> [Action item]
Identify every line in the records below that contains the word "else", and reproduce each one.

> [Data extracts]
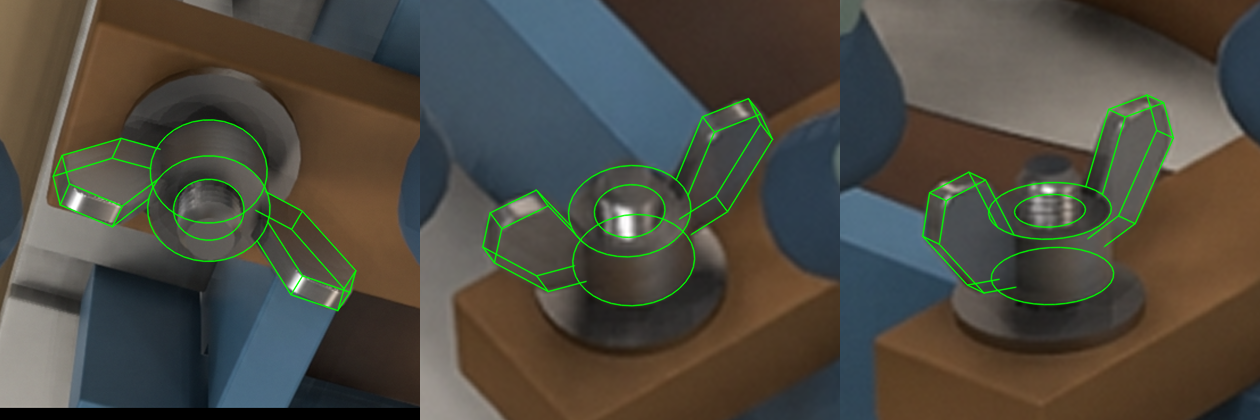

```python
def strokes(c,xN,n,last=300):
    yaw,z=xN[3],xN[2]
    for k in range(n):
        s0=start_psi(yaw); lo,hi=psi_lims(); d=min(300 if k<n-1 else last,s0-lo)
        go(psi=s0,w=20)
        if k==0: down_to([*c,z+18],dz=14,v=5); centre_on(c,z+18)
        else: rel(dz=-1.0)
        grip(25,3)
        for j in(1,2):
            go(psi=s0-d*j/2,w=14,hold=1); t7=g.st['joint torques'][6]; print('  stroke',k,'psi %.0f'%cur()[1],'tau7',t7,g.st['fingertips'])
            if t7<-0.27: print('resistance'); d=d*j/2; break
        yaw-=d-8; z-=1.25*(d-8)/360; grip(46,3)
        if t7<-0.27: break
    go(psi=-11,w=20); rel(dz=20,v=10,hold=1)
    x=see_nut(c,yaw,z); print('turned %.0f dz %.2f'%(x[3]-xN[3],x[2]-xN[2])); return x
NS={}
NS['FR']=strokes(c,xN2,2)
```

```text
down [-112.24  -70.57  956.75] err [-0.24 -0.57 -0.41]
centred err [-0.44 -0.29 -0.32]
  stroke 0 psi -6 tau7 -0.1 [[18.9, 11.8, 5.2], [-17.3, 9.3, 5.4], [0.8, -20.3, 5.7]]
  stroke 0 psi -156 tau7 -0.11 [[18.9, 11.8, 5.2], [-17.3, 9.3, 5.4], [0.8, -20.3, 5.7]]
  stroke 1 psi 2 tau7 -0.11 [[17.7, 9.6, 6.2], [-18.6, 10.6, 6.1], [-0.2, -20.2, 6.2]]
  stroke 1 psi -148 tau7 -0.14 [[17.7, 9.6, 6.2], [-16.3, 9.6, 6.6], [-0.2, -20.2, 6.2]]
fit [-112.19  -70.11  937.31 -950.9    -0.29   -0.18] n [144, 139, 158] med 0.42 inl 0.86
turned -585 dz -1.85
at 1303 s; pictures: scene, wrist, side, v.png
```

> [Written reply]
        s0=start_psi(yaw); lo,hi=psi_lims(); d=min(300 if k<n-1 else last,s0-lo)
        else: rel(dz=-1.0)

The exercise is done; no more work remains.